Today I'm following January's lead. I've hit some rough patches. If you've read here earlier, you know the Liar book controversy was intense, and I confess I bit into the issue like a pit bull. I would not let go. I got so wound up, it took a friend to help me back away from the issue. I'm grateful I didn't go sistergirl. And trust me, I came close.

I need a car. I cannot afford a car, but reality is despite my finances, I have to make it work and I'm really, really tired of making it work. Can anyone relate?

I have two daughters.

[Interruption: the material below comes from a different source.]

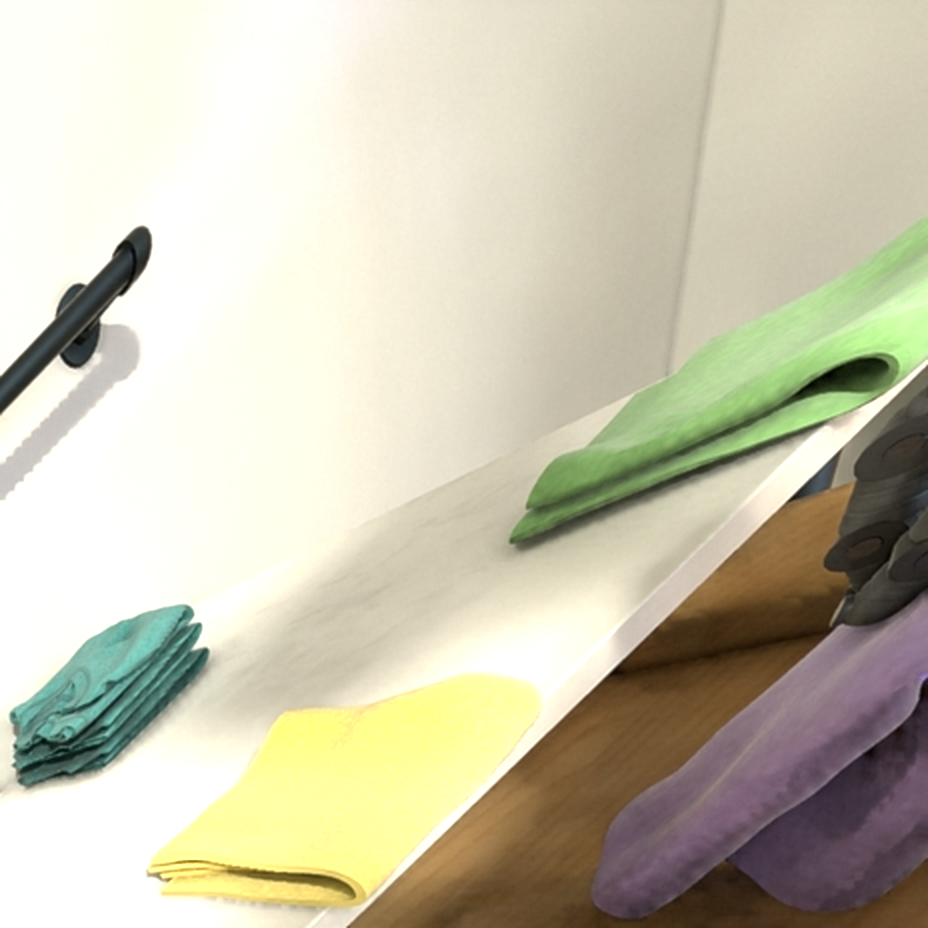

I love them both, but they are girls. They are siblings with a significant age gap. One is a teenager. Can you tell where there is going? Of course, each expects me to take the side of the other and no matter how diplomatic and unbiased I try to be, both feel betrayed. Yes, nothing less than betrayed. Their mother has failed them again. I have failed to understand where she is coming from. ((sigh))

The upside: I'm mentoring two fantastic young women. Please check out Ari at Reading In Color and Tashi at Taste Life Twice. And if by off chance you know my daughters, please don't mention the mentees. It would not be good. Fortunately, while my daughters are proud of what I do, they pay more attention to their lives so I don't expect them to see this. Maude knows the guilt-trippping I'd get behind bragging about somebody else.

8 comments:

Anonymous said...

I wish I had something constructive to say, besides that I am rooting for you! I get that tired feeling too. And I know it doesn't do much to have other people say, hang in there, or I sympathize/empathize or whatever, so I feel pretty helpless in that regard. But I at least wanted to send some love your way, just in case it makes a little difference!

Anonymous said...

I know exactly how your daughters feel. Just think, I was 5 when my sister was 13 and 8 when my sister was 16. All we did was argue! And you're right, each of us felt nothing less than betrayed. Don't worry too much, though. Once they get older, they'll look back and laugh about it. My sister and I get along just fine now that we're older.

It's nice to be the upside, but yeah I know how your daughters would feel. I think I'd be the same way if my mom had mentees.

~Tashi

susan said...

Thanks Tashi,
At least I know I'm not completely off-base.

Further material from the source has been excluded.